The detective followed her gaze, and his face hardened.
'Not a rifle shot from the street,' he observed.
'No.' Gretchen had already deduced as much. Whatever had blown through the shop window cast a wider path of destruction than a rifle would. She studied the ruin that had once been a display case. Burned up. The room boxes were charred beyond recognition.
'A jar of gasoline?' she asked. 'Or two? There were two explosions.'
'We'll find out.'
Red tape, yellow tape, crime scene experts, reports, interviews. The next hour was lost in speculation and repeating details of the blast. Matt arrived, striding quickly through the debris. 'Did anyone call for an ambulance?' he asked the technicians working the scene.
'We aren't injured,' Gretchen answered for them, hiding the cuts on her arms by crossing them.
'I want to make sure,' he insisted. 'You should be examined.'
April grinned widely behind him, smudges of soot on her round face.
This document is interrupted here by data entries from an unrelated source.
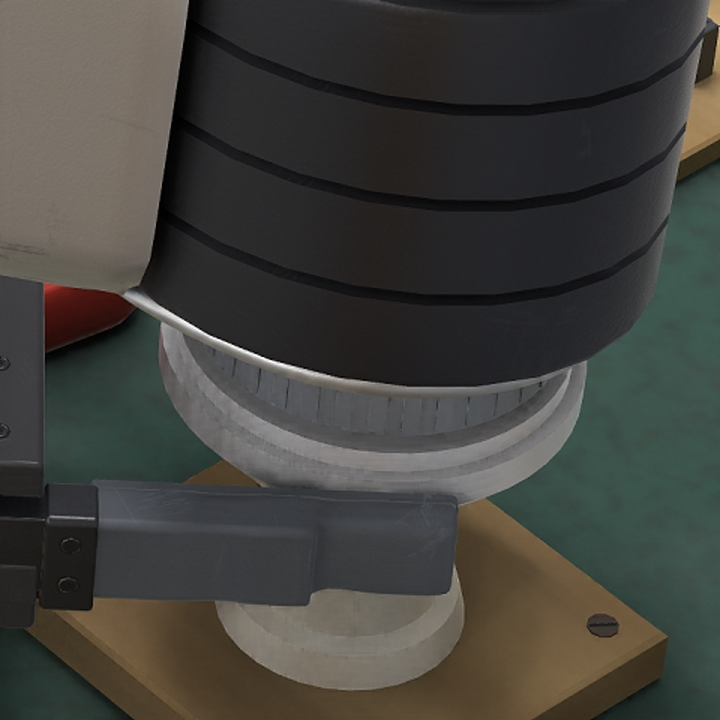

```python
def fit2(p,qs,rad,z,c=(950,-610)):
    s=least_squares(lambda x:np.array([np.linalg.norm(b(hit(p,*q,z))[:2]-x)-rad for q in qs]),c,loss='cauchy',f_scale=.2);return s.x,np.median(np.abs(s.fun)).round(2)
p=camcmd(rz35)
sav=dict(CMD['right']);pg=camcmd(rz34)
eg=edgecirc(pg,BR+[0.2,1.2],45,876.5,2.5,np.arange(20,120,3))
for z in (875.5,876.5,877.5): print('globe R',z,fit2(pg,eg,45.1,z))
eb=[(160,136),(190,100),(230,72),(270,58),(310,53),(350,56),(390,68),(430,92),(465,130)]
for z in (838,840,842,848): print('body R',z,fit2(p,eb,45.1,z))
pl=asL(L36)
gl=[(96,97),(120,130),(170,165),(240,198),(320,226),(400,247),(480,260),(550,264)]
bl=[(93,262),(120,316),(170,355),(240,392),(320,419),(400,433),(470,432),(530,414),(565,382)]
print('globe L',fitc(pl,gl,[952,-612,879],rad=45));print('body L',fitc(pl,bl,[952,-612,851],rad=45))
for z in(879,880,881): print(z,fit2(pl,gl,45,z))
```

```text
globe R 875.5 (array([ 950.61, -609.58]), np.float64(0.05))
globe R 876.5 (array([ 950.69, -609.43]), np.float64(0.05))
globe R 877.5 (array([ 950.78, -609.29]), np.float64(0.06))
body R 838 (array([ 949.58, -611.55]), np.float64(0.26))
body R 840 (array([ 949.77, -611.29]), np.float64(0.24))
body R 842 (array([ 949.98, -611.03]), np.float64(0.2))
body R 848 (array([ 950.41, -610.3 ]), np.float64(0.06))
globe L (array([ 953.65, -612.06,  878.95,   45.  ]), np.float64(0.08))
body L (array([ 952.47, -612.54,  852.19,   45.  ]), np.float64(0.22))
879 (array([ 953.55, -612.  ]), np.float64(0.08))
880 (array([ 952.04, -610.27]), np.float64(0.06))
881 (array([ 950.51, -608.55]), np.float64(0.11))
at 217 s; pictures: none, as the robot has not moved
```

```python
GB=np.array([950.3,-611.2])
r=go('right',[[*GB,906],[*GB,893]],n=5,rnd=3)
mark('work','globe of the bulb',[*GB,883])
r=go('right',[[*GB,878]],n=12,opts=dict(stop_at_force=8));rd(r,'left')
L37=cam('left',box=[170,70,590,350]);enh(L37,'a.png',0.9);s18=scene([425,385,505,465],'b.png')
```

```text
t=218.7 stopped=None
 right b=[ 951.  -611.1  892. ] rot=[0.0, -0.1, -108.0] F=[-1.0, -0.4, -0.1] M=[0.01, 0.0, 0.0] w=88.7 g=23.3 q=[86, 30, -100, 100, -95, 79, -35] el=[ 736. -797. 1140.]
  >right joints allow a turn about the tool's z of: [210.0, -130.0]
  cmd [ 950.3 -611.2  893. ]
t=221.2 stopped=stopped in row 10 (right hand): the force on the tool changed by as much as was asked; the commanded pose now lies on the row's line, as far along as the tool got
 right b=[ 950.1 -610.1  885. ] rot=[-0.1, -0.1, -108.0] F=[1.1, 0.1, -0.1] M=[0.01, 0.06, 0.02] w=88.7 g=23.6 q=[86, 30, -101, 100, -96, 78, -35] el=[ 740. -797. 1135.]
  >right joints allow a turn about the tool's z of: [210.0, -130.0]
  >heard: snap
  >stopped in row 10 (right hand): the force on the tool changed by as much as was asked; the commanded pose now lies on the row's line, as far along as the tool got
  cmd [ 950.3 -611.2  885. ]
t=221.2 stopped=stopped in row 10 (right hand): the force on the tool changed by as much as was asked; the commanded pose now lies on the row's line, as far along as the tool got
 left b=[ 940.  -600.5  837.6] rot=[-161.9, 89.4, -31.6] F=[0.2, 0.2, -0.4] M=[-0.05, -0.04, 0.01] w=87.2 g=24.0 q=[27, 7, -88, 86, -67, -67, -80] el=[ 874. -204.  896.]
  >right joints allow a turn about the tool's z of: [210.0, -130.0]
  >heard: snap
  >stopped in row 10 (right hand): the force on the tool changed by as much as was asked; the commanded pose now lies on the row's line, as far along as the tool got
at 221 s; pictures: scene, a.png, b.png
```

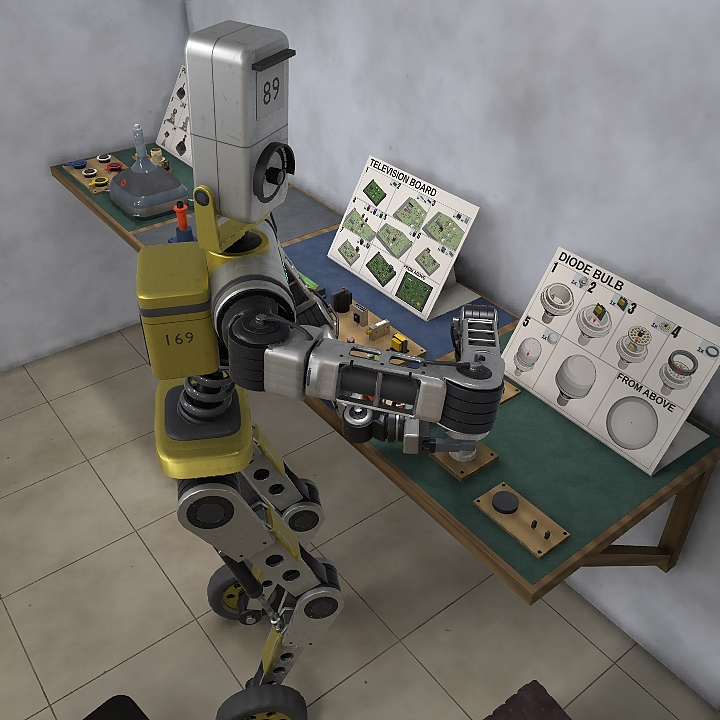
Gretchen could almost hear her offering to go first, but she remained silent. In a less stressful situation, she wouldn't have missed
'I'll refuse to get into the ambulance,' Gretchen said firmly. 'I really am fine.'
'How about everyone else?'
'We're fine,' Gretchen insisted. The other women nodded. Matt opened his mouth to argue but must have decided it was a hopeless cause, because he walked away to confer with the firefighters instead. Gretchen noticed that he avoided looking directly at any of the doll cases. Every few minutes Nina checked on Tutu and Nimrod, then nervously paced on the sidewalk outside the shop.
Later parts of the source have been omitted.